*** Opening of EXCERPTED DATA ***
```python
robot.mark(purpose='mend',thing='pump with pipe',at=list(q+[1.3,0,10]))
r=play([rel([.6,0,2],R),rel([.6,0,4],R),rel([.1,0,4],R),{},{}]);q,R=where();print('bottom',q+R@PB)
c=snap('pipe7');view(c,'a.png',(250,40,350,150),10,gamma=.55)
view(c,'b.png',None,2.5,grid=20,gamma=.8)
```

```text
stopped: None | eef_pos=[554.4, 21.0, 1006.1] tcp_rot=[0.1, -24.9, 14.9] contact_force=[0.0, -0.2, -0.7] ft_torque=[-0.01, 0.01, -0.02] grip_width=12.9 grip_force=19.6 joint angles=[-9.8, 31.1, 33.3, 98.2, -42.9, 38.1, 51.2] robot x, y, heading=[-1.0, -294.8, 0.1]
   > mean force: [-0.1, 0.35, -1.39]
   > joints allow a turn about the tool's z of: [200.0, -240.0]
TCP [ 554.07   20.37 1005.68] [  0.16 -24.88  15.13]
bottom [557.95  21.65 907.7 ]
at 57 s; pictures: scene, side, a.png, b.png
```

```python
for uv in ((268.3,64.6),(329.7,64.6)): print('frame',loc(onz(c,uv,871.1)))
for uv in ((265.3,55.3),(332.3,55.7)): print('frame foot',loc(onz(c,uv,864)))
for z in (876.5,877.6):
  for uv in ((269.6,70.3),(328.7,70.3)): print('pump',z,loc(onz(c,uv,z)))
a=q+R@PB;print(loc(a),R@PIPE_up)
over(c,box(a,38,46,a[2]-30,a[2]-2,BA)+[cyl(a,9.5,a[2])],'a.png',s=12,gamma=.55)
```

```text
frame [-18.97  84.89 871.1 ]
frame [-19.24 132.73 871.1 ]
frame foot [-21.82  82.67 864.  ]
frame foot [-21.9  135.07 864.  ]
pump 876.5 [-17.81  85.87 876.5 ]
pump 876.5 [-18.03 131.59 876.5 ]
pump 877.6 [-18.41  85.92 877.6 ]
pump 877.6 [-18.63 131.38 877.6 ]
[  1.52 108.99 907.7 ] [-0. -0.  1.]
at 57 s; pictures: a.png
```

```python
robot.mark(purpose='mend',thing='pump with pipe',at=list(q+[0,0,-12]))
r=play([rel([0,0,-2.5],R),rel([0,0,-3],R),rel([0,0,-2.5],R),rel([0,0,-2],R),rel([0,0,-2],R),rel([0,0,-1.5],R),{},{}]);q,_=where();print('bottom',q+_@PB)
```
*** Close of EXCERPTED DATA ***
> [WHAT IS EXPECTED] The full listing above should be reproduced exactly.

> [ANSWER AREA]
```python
robot.mark(purpose='mend',thing='pump with pipe',at=list(q+[1.3,0,10]))
r=play([rel([.6,0,2],R),rel([.6,0,4],R),rel([.1,0,4],R),{},{}]);q,R=where();print('bottom',q+R@PB)
c=snap('pipe7');view(c,'a.png',(250,40,350,150),10,gamma=.55)
view(c,'b.png',None,2.5,grid=20,gamma=.8)
```

```text
stopped: None | eef_pos=[554.4, 21.0, 1006.1] tcp_rot=[0.1, -24.9, 14.9] contact_force=[0.0, -0.2, -0.7] ft_torque=[-0.01, 0.01, -0.02] grip_width=12.9 grip_force=19.6 joint angles=[-9.8, 31.1, 33.3, 98.2, -42.9, 38.1, 51.2] robot x, y, heading=[-1.0, -294.8, 0.1]
   > mean force: [-0.1, 0.35, -1.39]
   > joints allow a turn about the tool's z of: [200.0, -240.0]
TCP [ 554.07   20.37 1005.68] [  0.16 -24.88  15.13]
bottom [557.95  21.65 907.7 ]
at 57 s; pictures: scene, side, a.png, b.png
```

```python
for uv in ((268.3,64.6),(329.7,64.6)): print('frame',loc(onz(c,uv,871.1)))
for uv in ((265.3,55.3),(332.3,55.7)): print('frame foot',loc(onz(c,uv,864)))
for z in (876.5,877.6):
  for uv in ((269.6,70.3),(328.7,70.3)): print('pump',z,loc(onz(c,uv,z)))
a=q+R@PB;print(loc(a),R@PIPE_up)
over(c,box(a,38,46,a[2]-30,a[2]-2,BA)+[cyl(a,9.5,a[2])],'a.png',s=12,gamma=.55)
```

```text
frame [-18.97  84.89 871.1 ]
frame [-19.24 132.73 871.1 ]
frame foot [-21.82  82.67 864.  ]
frame foot [-21.9  135.07 864.  ]
pump 876.5 [-17.81  85.87 876.5 ]
pump 876.5 [-18.03 131.59 876.5 ]
pump 877.6 [-18.41  85.92 877.6 ]
pump 877.6 [-18.63 131.38 877.6 ]
[  1.52 108.99 907.7 ] [-0. -0.  1.]
at 57 s; pictures: a.png
```

```python
robot.mark(purpose='mend',thing='pump with pipe',at=list(q+[0,0,-12]))
r=play([rel([0,0,-2.5],R),rel([0,0,-3],R),rel([0,0,-2.5],R),rel([0,0,-2],R),rel([0,0,-2],R),rel([0,0,-1.5],R),{},{}]);q,_=where();print('bottom',q+_@PB)
```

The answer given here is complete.